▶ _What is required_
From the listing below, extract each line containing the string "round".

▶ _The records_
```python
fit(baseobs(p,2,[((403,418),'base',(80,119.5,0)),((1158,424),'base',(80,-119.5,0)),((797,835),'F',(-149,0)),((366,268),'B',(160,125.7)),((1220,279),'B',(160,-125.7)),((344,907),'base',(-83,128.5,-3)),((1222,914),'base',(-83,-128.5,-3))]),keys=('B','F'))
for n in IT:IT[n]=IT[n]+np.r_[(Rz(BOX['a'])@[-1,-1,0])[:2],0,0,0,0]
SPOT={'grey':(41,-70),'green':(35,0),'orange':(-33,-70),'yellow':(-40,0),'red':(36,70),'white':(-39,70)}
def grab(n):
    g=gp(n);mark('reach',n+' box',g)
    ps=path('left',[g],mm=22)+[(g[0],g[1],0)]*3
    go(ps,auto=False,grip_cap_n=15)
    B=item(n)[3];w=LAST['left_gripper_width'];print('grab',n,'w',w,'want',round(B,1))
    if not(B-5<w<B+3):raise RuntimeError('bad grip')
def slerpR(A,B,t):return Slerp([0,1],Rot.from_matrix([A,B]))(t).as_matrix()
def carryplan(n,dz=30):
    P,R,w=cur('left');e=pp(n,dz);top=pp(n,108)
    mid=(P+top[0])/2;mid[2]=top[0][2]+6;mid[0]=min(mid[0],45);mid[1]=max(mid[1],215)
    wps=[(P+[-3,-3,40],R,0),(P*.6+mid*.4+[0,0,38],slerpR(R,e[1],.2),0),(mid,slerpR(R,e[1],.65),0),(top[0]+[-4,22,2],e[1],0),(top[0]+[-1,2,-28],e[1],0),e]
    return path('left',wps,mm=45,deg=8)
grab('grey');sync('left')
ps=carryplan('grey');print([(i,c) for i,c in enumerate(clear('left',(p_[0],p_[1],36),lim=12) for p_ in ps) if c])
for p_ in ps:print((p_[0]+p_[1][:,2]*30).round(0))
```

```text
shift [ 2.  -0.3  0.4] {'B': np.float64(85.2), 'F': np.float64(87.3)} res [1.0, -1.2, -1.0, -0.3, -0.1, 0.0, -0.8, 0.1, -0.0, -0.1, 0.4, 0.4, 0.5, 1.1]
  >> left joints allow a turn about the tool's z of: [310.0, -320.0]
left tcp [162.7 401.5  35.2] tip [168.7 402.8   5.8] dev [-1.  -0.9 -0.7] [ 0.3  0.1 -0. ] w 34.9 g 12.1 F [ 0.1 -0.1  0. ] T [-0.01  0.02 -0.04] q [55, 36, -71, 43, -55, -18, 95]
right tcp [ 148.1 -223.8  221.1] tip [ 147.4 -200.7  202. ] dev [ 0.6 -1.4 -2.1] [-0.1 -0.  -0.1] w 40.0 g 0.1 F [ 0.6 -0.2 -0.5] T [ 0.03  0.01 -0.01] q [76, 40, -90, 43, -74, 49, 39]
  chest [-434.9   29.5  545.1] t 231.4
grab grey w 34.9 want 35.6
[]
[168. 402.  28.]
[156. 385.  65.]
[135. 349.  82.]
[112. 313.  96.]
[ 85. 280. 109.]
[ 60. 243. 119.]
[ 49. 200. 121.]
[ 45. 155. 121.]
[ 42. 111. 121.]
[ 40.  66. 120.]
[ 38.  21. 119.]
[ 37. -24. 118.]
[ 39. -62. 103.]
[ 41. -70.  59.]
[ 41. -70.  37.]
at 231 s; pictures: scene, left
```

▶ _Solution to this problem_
    B=item(n)[3];w=LAST['left_gripper_width'];print('grab',n,'w',w,'want',round(B,1))
for p_ in ps:print((p_[0]+p_[1][:,2]*30).round(0))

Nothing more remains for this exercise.